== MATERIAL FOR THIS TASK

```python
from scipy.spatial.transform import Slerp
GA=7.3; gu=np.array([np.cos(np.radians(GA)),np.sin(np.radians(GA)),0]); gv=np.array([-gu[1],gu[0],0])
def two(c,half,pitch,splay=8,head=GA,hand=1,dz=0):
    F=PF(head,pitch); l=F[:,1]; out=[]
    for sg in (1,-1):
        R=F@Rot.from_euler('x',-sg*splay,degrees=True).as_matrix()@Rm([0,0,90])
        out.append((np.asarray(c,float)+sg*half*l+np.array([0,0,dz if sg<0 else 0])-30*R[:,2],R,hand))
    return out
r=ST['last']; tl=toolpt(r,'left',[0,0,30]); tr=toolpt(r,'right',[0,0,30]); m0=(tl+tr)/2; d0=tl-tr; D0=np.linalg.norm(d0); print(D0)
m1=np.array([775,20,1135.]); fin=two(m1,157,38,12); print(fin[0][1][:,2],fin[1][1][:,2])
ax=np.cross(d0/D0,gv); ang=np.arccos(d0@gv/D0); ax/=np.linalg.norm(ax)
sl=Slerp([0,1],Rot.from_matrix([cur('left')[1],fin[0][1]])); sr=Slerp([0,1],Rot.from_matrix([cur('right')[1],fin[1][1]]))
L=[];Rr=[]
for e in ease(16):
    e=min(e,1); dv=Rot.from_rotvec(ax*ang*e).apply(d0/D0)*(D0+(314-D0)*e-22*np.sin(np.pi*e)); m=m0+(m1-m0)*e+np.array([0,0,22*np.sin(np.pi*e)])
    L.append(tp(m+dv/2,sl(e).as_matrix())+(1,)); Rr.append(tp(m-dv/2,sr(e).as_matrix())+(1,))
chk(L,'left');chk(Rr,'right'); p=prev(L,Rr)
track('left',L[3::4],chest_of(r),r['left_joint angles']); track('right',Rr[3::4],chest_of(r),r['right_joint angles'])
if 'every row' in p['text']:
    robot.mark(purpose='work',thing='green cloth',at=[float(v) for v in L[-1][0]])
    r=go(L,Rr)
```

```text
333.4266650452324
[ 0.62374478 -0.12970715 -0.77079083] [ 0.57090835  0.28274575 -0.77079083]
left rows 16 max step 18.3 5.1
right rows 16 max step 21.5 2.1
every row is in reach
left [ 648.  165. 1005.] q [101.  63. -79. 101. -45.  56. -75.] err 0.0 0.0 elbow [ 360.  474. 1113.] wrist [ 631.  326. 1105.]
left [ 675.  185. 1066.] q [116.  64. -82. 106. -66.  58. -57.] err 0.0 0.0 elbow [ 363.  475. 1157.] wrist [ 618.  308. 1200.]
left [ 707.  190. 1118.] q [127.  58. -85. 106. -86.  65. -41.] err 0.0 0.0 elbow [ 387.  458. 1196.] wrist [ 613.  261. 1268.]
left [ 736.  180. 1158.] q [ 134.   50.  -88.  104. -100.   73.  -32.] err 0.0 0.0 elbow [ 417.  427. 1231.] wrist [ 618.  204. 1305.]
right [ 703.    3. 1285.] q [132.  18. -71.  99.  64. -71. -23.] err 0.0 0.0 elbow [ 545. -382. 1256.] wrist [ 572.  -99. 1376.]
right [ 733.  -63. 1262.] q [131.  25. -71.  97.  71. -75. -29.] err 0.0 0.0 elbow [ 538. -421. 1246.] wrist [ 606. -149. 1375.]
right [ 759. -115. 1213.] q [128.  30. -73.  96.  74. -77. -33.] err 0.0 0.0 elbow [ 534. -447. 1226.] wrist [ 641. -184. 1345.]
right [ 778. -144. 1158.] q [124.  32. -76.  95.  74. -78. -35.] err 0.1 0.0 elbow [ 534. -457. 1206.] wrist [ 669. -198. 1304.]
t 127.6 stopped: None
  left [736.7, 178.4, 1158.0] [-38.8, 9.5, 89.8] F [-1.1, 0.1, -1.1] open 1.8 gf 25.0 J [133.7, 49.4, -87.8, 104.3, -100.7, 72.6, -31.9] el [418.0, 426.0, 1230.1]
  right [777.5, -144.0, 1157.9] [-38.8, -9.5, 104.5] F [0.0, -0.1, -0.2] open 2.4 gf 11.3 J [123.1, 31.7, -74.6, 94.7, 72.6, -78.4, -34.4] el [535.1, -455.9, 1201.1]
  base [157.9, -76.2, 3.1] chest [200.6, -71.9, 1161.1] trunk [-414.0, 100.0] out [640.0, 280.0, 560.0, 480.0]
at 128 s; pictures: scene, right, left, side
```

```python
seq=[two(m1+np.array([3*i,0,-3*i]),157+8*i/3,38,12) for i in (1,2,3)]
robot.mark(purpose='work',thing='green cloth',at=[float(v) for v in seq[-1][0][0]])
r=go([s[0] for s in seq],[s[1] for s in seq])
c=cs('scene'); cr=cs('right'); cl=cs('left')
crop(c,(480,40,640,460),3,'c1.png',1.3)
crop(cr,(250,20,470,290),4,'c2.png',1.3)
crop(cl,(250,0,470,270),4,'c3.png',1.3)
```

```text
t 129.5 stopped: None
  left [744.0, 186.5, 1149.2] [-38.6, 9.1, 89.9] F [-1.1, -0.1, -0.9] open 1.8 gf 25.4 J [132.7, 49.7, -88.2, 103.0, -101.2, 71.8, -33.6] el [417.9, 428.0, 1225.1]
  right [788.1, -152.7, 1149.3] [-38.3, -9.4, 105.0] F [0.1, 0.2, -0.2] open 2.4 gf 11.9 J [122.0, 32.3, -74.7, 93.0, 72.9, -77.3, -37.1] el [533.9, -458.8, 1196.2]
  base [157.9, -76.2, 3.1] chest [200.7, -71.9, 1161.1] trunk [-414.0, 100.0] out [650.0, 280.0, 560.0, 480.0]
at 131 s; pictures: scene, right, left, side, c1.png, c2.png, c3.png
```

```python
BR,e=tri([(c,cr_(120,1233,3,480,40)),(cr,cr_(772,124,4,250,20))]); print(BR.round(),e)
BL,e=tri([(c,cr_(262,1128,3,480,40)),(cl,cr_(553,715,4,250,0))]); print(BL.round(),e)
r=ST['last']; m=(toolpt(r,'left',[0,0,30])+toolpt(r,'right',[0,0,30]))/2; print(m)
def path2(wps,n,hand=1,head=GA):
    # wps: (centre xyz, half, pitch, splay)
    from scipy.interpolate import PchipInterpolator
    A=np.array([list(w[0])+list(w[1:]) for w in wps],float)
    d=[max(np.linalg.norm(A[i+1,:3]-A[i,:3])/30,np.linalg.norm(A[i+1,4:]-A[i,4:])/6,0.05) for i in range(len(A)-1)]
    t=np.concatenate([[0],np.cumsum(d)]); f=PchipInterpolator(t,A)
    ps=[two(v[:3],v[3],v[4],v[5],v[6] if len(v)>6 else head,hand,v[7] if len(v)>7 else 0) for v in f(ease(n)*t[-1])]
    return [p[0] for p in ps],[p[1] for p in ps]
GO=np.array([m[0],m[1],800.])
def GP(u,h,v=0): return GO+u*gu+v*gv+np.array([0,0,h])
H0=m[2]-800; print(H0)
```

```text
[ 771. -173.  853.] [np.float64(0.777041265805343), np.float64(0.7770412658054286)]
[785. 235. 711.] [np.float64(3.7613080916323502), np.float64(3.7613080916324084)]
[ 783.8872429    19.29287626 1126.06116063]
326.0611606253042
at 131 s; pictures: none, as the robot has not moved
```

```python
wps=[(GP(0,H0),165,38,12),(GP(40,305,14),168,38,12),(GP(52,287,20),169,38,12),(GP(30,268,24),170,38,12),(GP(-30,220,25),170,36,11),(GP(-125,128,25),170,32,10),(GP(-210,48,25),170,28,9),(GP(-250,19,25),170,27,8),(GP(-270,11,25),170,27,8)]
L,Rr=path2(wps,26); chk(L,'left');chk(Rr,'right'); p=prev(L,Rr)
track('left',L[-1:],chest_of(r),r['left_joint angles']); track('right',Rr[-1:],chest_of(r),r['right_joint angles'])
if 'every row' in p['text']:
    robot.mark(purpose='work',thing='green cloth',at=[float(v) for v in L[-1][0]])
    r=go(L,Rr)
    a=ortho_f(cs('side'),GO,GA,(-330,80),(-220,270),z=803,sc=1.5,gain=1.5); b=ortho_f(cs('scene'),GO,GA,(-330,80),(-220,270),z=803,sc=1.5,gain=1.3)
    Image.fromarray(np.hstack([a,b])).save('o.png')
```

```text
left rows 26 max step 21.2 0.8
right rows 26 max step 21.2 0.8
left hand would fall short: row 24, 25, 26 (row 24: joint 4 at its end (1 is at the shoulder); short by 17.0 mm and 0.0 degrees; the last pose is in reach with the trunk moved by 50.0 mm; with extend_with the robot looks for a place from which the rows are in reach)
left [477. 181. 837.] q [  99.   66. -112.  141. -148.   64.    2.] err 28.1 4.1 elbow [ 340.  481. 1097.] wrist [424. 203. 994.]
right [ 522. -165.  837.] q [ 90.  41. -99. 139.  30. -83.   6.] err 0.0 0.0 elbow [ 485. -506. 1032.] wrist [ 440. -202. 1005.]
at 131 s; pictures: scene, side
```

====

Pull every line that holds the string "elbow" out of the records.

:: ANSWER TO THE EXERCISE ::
left [ 648.  165. 1005.] q [101.  63. -79. 101. -45.  56. -75.] err 0.0 0.0 elbow [ 360.  474. 1113.] wrist [ 631.  326. 1105.]
left [ 675.  185. 1066.] q [116.  64. -82. 106. -66.  58. -57.] err 0.0 0.0 elbow [ 363.  475. 1157.] wrist [ 618.  308. 1200.]
left [ 707.  190. 1118.] q [127.  58. -85. 106. -86.  65. -41.] err 0.0 0.0 elbow [ 387.  458. 1196.] wrist [ 613.  261. 1268.]
left [ 736.  180. 1158.] q [ 134.   50.  -88.  104. -100.   73.  -32.] err 0.0 0.0 elbow [ 417.  427. 1231.] wrist [ 618.  204. 1305.]
right [ 703.    3. 1285.] q [132.  18. -71.  99.  64. -71. -23.] err 0.0 0.0 elbow [ 545. -382. 1256.] wrist [ 572.  -99. 1376.]
right [ 733.  -63. 1262.] q [131.  25. -71.  97.  71. -75. -29.] err 0.0 0.0 elbow [ 538. -421. 1246.] wrist [ 606. -149. 1375.]
right [ 759. -115. 1213.] q [128.  30. -73.  96.  74. -77. -33.] err 0.0 0.0 elbow [ 534. -447. 1226.] wrist [ 641. -184. 1345.]
right [ 778. -144. 1158.] q [124.  32. -76.  95.  74. -78. -35.] err 0.1 0.0 elbow [ 534. -457. 1206.] wrist [ 669. -198. 1304.]
left [477. 181. 837.] q [  99.   66. -112.  141. -148.   64.    2.] err 28.1 4.1 elbow [ 340.  481. 1097.] wrist [424. 203. 994.]
right [ 522. -165.  837.] q [ 90.  41. -99. 139.  30. -83.   6.] err 0.0 0.0 elbow [ 485. -506. 1032.] wrist [ 440. -202. 1005.]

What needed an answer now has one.